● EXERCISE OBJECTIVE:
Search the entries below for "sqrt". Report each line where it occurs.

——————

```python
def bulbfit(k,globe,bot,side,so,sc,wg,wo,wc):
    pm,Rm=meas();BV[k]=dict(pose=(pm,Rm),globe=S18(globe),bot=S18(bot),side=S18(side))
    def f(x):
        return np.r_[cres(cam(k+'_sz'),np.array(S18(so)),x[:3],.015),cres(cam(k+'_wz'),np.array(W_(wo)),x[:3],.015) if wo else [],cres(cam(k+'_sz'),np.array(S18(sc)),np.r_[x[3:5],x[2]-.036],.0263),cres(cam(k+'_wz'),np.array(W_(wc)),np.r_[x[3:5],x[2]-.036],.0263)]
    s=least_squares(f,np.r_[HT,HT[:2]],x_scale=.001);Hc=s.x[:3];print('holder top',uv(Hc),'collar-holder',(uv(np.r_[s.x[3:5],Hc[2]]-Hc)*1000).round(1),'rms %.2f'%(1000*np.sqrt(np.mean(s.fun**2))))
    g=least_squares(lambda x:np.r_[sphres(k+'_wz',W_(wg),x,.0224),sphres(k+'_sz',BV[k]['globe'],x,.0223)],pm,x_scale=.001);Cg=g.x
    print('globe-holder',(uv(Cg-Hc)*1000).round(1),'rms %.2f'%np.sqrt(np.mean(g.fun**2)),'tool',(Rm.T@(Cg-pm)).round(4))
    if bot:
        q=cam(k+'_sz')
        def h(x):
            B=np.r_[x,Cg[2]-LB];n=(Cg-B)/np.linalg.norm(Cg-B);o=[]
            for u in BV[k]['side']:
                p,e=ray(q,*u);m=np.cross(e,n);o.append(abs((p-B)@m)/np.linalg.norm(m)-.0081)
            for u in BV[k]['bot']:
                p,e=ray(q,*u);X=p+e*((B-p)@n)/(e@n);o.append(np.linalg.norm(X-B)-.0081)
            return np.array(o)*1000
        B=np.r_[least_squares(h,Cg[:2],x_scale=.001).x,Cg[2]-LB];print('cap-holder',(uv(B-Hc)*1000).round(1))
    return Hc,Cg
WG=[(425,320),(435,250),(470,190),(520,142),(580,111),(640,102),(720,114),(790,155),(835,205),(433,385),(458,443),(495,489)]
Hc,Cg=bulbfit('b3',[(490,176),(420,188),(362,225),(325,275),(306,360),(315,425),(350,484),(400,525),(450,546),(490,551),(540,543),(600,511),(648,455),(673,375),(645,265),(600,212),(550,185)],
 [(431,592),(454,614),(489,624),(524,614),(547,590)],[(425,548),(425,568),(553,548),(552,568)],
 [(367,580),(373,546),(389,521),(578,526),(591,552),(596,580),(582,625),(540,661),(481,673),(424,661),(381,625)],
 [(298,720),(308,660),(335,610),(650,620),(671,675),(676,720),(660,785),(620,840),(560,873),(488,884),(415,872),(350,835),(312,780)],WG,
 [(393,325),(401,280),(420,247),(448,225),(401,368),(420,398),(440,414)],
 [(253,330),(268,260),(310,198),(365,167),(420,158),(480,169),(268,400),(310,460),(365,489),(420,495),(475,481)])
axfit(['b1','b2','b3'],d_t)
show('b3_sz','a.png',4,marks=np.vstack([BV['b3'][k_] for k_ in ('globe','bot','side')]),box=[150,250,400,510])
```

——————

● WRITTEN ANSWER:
    s=least_squares(f,np.r_[HT,HT[:2]],x_scale=.001);Hc=s.x[:3];print('holder top',uv(Hc),'collar-holder',(uv(np.r_[s.x[3:5],Hc[2]]-Hc)*1000).round(1),'rms %.2f'%(1000*np.sqrt(np.mean(s.fun**2))))
    print('globe-holder',(uv(Cg-Hc)*1000).round(1),'rms %.2f'%np.sqrt(np.mean(g.fun**2)),'tool',(Rm.T@(Cg-pm)).round(4))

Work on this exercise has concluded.